And so, yeah, hey, they finished 10 seconds in front of me, but they had the ability to finish a minute and a half in front of me, but yet they didn't. Why? And by looking at all of these different combinations as it plays out across everybody, you just start to see and you can start to read people and understand them. And it's like, hey, I'm rewarding people that finish in the front, but are they truly deserving of being rewarded based on their effort versus their performance? And then again, the same thing in reverse about the people that finished in the end. So I just started thinking about that a lot. What does this all mean to the conversation? It's like these telemarketers are just going to keep calling and calling. That's what they do.
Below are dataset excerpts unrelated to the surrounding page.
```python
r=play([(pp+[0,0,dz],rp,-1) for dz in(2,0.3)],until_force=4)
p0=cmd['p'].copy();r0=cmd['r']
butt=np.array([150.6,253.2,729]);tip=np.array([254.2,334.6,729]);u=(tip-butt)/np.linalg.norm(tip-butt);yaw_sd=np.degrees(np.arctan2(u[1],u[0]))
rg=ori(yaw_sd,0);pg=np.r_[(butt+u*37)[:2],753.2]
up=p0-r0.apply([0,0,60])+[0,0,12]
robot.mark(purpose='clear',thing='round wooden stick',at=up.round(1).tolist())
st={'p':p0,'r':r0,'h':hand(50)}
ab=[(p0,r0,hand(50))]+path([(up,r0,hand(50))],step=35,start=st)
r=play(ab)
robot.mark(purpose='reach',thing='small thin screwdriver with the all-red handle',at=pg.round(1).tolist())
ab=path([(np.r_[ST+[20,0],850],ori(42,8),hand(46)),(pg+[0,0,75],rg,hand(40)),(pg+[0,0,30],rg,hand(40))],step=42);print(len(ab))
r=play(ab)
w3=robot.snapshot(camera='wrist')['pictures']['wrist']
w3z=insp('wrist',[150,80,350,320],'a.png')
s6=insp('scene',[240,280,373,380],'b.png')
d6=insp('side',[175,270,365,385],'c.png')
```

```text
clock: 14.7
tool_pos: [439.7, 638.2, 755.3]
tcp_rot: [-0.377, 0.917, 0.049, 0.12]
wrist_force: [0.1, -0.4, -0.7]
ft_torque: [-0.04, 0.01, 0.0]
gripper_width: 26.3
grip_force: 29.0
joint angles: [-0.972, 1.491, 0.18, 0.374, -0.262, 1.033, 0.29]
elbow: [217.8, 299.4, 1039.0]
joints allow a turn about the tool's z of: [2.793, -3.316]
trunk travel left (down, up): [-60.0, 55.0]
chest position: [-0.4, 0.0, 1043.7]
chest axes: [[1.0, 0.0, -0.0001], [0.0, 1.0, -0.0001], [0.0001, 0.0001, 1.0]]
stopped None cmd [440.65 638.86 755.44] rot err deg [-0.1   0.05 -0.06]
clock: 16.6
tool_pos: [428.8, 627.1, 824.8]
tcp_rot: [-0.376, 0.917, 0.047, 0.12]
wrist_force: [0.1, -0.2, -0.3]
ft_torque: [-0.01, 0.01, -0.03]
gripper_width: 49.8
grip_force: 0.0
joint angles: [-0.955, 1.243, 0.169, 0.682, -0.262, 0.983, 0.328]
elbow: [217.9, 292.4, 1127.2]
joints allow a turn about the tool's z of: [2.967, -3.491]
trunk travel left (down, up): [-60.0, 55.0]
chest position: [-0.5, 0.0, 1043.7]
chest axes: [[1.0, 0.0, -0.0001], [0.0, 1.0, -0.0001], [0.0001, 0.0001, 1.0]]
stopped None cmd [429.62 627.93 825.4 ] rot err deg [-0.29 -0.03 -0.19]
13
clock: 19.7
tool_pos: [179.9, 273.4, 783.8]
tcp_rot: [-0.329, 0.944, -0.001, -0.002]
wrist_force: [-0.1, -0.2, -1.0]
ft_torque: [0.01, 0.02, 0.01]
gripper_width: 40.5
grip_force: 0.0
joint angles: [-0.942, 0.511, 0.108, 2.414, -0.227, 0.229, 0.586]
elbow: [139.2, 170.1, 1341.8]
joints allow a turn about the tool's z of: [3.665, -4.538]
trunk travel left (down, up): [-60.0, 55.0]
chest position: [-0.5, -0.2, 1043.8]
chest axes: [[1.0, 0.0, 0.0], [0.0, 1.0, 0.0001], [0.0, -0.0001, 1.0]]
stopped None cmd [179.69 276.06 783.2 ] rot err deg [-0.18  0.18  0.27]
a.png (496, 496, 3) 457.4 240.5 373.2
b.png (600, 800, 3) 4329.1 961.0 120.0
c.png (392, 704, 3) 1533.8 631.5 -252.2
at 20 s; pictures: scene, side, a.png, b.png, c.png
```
As a leader, so get out of the military now, but just as a leader, you're going to find yourself with a collection of people that could fit any one of these things. So do you want to lead your business, your practice, your family, your life, whatever it is that you're leading with standards based? Hey, this is the minimum standard. As long as you're achieving above the minimum standard, you're good. I think there's value there, 100%. But what about the people that are just falling short of the minimum standard, but they're giving their best effort? It doesn't necessarily mean, oh, we got to shit can them. Or do I lead my company with, hey, it's just truly performance based so he that performs the best gets the rewards and everybody else gets categorized below them or ranked and filed below them. That's a world of comparison off of these individuals that may be inherently talented or inherently motivated or just have the luxury of experiences or education that others don't.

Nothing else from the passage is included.